Democracia criollizada
Las élites han adecuado la democracia a la embrollosa realidad boliviana, generando su criollización
El 10 de octubre de 1982, Bolivia inaugura formalmente uno de los ciclos democráticos más largos que le está tocando vivir. Sin embargo, esta regularidad democrática no ha estado definida por un modelo político adecuado al ideal de esa forma de gobierno; más bien, las élites han adecuado la democracia a la embrollosa realidad boliviana, generando su criollización, pero sin contradecir su sustento fundamental: el mecanismo electoral.
Ello ha sido así, porque las élites nunca dejaron de tener incidencia en el funcionamiento de la democracia, pues incluso el proceso de transición, como muchos lo han dicho, dependió fundamentalmente de un arreglo entre las élites. Esto supuso el desplazamiento de otros ideales democráticos, especialmente de las organizaciones populares encabezadas en ese entonces por la poderosa Central Obrera Boliviana.
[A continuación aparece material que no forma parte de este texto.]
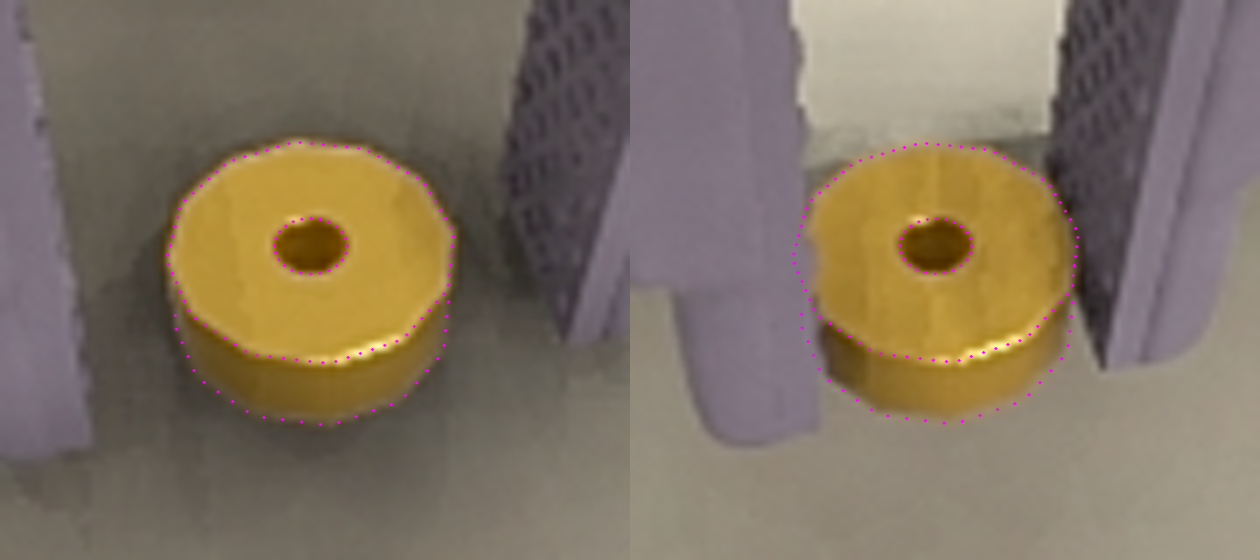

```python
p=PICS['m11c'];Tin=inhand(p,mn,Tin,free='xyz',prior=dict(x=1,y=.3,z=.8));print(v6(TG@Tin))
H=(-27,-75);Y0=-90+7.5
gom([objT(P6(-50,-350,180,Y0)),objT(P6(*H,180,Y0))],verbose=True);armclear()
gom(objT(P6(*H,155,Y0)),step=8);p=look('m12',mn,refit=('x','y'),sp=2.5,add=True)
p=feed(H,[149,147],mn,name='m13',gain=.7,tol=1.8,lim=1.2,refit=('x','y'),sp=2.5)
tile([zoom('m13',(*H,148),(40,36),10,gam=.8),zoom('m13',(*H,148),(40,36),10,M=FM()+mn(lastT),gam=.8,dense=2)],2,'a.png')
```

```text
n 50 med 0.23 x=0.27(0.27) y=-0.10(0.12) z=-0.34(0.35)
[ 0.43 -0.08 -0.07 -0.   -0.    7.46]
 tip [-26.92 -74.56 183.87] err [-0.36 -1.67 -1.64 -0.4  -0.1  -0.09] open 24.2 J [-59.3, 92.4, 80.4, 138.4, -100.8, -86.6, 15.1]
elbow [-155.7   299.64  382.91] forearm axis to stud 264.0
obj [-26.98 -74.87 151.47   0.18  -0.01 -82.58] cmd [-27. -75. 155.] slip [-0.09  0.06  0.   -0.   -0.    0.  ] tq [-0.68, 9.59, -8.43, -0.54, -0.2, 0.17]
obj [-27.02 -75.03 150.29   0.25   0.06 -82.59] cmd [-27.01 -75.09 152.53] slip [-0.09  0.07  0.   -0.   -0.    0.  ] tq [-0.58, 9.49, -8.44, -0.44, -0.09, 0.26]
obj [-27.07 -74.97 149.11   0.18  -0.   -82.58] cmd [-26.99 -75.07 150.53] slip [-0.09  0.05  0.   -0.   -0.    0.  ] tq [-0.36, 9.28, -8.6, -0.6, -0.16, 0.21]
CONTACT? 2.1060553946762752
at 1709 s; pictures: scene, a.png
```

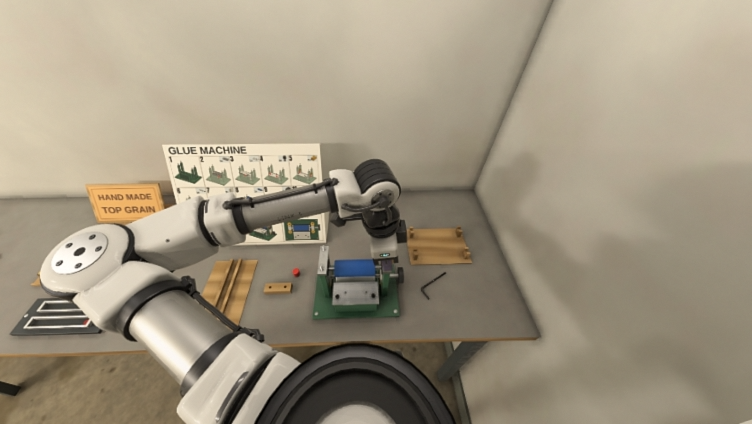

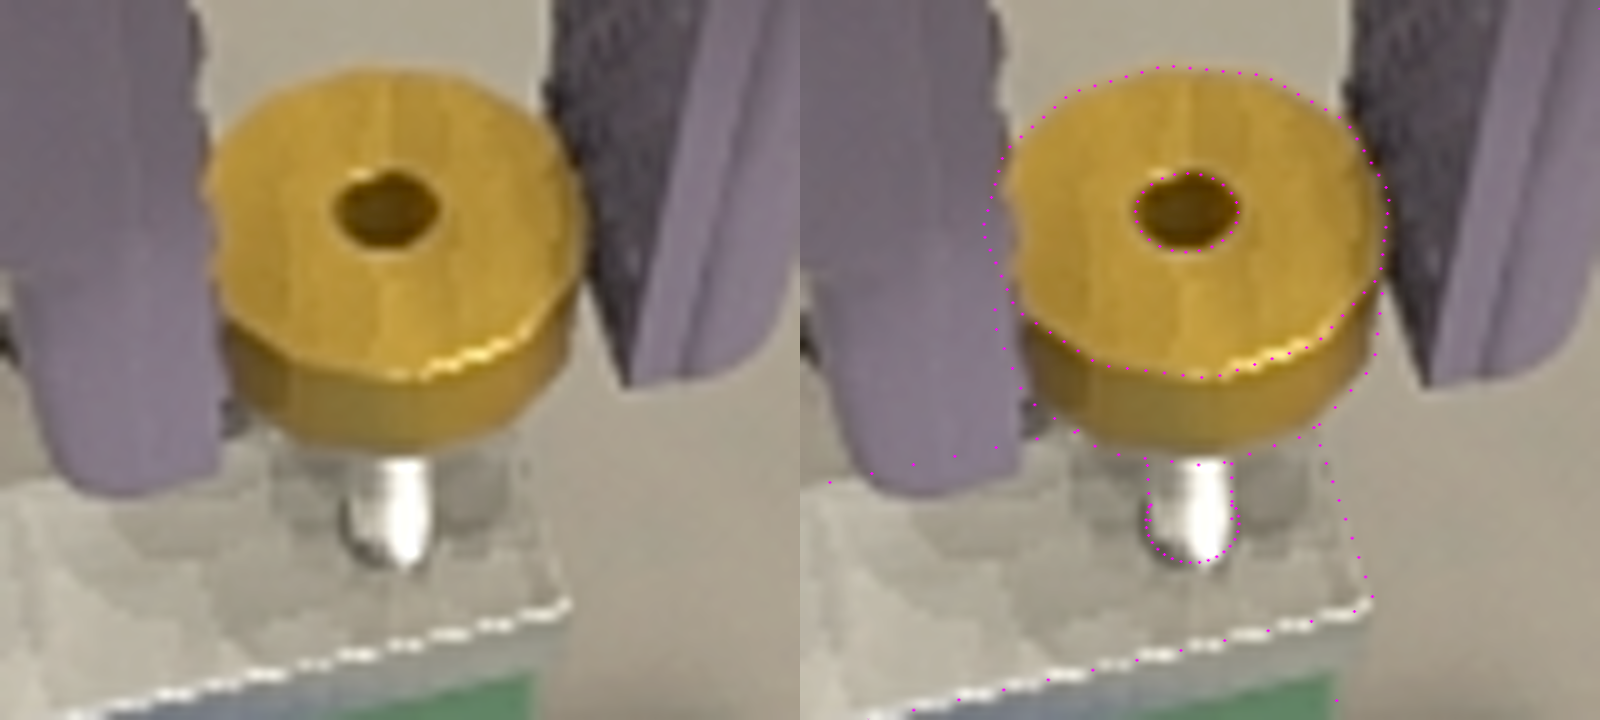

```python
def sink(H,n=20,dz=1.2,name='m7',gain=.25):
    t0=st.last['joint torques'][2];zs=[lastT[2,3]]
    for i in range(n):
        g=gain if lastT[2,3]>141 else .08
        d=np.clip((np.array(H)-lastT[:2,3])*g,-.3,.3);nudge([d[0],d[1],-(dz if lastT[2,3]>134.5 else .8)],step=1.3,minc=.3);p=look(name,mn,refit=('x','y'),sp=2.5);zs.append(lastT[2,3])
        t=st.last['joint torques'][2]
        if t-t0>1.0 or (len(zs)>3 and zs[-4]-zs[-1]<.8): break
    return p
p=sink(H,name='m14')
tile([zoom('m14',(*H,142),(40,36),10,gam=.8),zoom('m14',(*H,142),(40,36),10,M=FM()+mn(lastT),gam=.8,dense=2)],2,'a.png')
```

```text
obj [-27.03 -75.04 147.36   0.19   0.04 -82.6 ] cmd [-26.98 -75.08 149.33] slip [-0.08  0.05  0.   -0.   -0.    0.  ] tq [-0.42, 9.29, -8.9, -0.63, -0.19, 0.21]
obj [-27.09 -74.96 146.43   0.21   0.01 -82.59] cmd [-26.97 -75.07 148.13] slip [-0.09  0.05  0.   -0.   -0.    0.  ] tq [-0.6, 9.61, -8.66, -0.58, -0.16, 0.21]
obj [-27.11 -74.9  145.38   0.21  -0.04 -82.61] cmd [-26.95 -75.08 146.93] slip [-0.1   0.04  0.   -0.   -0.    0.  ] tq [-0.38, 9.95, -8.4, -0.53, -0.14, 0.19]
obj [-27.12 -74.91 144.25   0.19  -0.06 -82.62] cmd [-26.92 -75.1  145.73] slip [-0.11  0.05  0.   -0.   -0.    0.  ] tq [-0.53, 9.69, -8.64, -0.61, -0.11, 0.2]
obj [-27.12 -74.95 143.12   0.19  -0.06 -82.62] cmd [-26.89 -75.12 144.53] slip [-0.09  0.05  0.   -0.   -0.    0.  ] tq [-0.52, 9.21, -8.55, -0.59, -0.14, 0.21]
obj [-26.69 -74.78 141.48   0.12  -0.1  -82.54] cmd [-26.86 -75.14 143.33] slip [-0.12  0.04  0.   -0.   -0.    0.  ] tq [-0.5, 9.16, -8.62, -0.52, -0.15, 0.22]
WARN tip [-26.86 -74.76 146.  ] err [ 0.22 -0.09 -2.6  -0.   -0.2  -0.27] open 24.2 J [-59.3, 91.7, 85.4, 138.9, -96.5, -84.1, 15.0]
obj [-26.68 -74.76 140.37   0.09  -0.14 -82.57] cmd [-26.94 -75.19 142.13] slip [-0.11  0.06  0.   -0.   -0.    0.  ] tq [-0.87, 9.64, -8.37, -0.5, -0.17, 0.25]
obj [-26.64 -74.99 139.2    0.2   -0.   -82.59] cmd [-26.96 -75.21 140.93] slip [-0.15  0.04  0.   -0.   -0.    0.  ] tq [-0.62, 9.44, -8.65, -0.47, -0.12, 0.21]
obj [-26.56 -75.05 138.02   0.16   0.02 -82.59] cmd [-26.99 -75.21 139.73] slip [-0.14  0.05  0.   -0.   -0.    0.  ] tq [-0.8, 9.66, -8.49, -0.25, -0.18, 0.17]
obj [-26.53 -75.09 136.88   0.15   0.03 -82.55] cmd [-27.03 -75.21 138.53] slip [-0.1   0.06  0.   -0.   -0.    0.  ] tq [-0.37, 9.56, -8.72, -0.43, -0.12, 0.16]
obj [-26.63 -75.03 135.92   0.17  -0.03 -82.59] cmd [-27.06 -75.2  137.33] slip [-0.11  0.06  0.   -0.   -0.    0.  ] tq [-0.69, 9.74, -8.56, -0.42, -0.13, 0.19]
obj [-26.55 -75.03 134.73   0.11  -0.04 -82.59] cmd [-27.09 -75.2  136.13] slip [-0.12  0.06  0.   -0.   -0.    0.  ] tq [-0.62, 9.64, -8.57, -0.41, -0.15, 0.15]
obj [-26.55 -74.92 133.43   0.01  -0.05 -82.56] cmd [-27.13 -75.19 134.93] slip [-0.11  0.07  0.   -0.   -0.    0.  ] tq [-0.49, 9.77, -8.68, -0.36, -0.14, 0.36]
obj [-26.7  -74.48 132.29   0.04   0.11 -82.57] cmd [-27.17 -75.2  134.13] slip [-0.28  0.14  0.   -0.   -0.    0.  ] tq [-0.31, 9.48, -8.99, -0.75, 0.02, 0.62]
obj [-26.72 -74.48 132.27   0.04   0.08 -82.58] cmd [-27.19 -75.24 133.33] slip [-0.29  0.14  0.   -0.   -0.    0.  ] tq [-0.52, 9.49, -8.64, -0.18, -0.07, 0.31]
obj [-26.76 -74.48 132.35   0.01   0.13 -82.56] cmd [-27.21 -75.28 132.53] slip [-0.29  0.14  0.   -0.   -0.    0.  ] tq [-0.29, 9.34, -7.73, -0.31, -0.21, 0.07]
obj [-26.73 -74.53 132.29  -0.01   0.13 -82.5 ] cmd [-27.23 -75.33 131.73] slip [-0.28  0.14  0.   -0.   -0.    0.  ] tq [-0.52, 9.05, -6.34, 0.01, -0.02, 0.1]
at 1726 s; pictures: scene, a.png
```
Pero la fuerza de esas organizaciones, cuyo poder podía ser referido por la posición de vanguardia que llegó a (re)asumir la Federación Sindical de Trabajadores Mineros de Bolivia, obligó, en el periodo postransición, a la readecuación de la democracia con justicia social de origen postrevolucionario, cuya característica era su sentido corporativo dada la fuerza de las organizaciones laborales. Sin embargo, la supuesta perversión de esa democracia había “obligado” a las Fuerzas Armadas a cortarla de tajo, por petición de fuerzas extranjeras.
Pero la ruinosa situación que el gobierno de la Unidad Democrática y Popular heredó impidió la sostenibilidad de la democracia con justicia social, pues en medio de una devastadora crisis económica esa forma de gobierno parecía caerse a pedazos con cada acción del gobierno. Ante esta situación, tras bambalinas, los Chicago Boys criollos fueron planificando la adecuación de la democracia a las implacables fuerzas del mercado. El resultado de ello fue la imposición del modelo neoliberal y la constitución de una democracia de mercado a gusto de las élites empresariales, las cuales además pasaron a ocupar el Estado, previo recorte inconstitucional de mandato “a nombre de la democracia”.
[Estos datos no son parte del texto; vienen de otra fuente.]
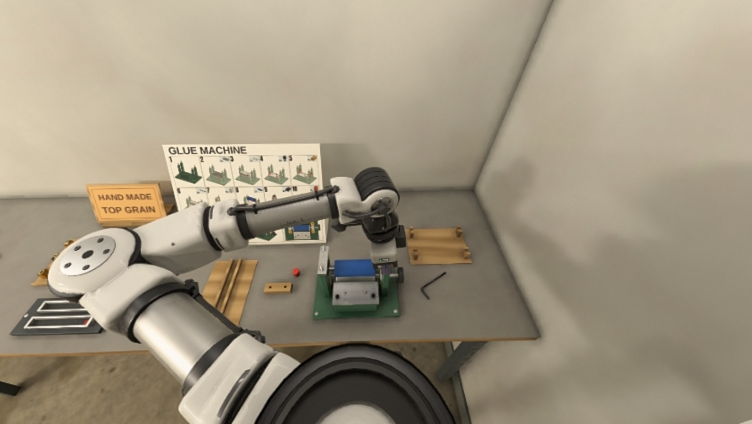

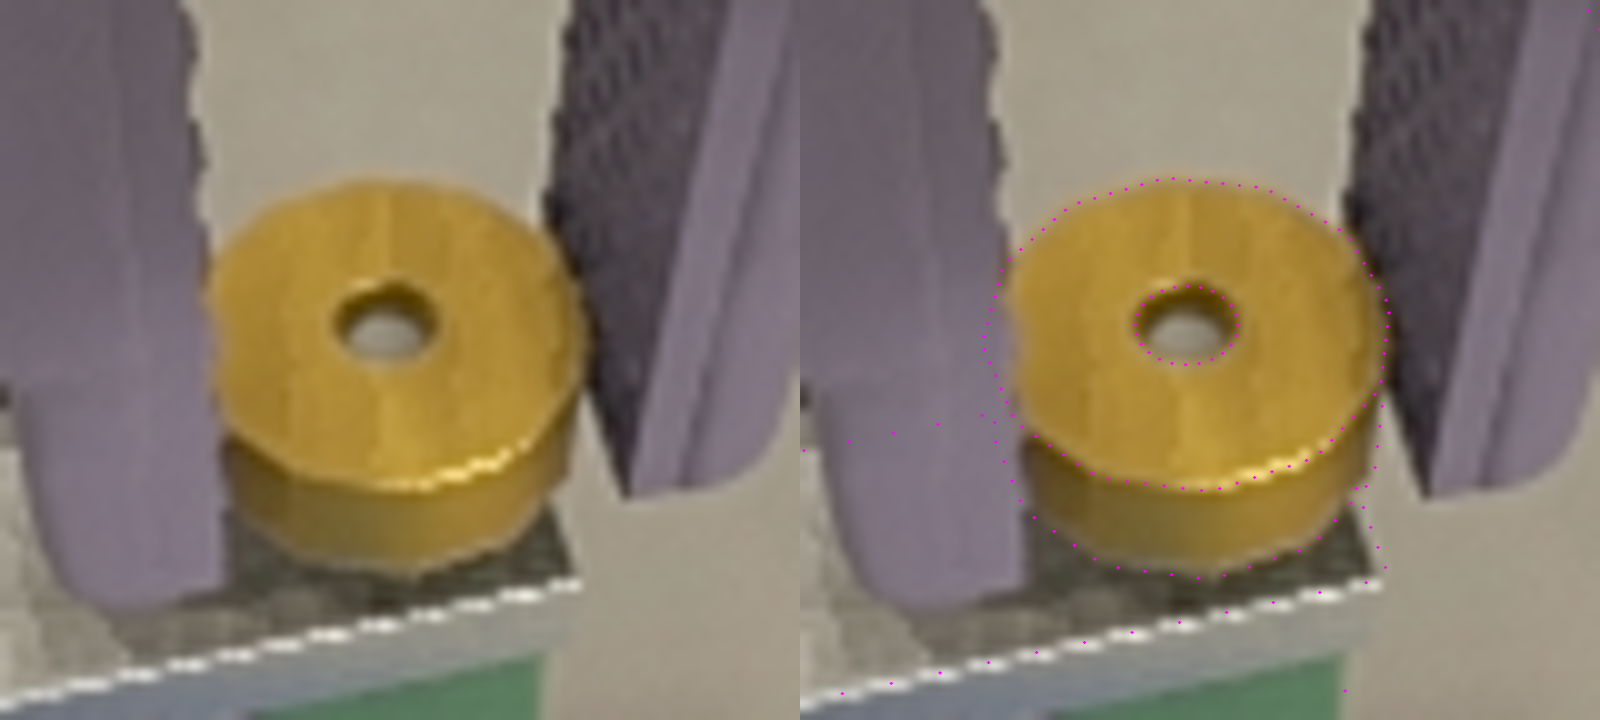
La desestructuración de las clases sociales, la constitución del ciudadano como consumidor y el ultradebilitamiento de la COB caracterizaron a aquella democracia de mercado a la boliviana, ante cuya fragmentada realidad, visible a través de un sistema multipartidista y polarizado, las élites idearon la forma de controlar el voto mediante el pactismo y la construcción de mayorías artificiales. Fue así como la democracia pactada entró en escena. Tras haber facilitado la rotación de las mismas élites en el poder por 20 años, el carácter excluyente y autoritario de los agentes de esa democracia determinó su agotamiento. Pero la resistencia de las élites a las exigencias de cambio definió el trágico fin de la democracia pactada, por los más de 120 muertos sobre los que colapsó.
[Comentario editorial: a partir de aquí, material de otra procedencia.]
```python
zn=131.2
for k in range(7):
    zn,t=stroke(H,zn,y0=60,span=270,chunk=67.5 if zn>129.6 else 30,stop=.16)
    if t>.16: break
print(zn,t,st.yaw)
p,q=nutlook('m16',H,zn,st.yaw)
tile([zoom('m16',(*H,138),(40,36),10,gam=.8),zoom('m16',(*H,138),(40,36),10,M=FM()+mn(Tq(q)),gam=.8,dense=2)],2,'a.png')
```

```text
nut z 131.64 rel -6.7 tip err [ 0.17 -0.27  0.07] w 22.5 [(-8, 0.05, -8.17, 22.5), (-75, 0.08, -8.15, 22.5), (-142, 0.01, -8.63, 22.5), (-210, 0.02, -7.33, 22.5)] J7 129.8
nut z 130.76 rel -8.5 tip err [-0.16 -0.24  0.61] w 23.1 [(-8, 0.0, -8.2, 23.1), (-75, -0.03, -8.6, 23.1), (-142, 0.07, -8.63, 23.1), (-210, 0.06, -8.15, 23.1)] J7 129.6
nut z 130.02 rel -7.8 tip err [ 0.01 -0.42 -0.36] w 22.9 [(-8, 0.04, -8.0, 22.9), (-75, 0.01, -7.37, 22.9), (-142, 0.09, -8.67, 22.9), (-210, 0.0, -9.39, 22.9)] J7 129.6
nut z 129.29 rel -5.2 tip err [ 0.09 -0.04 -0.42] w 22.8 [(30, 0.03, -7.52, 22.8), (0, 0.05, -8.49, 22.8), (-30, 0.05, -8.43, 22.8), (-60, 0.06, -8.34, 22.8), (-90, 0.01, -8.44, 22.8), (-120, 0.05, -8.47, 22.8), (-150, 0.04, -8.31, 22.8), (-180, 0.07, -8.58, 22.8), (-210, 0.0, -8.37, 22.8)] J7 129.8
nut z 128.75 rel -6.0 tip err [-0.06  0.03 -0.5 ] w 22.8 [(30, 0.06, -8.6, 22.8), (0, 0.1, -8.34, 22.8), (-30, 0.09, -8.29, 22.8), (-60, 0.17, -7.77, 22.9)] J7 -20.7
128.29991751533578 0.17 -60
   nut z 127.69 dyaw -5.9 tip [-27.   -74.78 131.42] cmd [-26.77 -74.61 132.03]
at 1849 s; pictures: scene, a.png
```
Las élites de hoy buscan también (re)adecuar la democracia a las condiciones que vive el país desde entonces. Ello consiste en intentar constituir una democracia directa, participativa y comunitaria, adjetivos que siendo contradictorios pretenden justificarla a partir del semicorporativismo generado en el proceso de cambio, pero que no permite ver con claridad la posibilidad de una democracia diferente y menos asociada a los intereses de grupos minúsculos.
A pesar de ello y a pesar de que los procesos electorales determinan sí o sí el real sentido de la democracia, el caso boliviano sugiere que siempre existe un espacio para la innovación política, aunque esta innovación determinada por las élites deja la duda de si la criollización de la democracia sea la más adecuada a su imagen ideal y a nuestra propia y compleja realidad.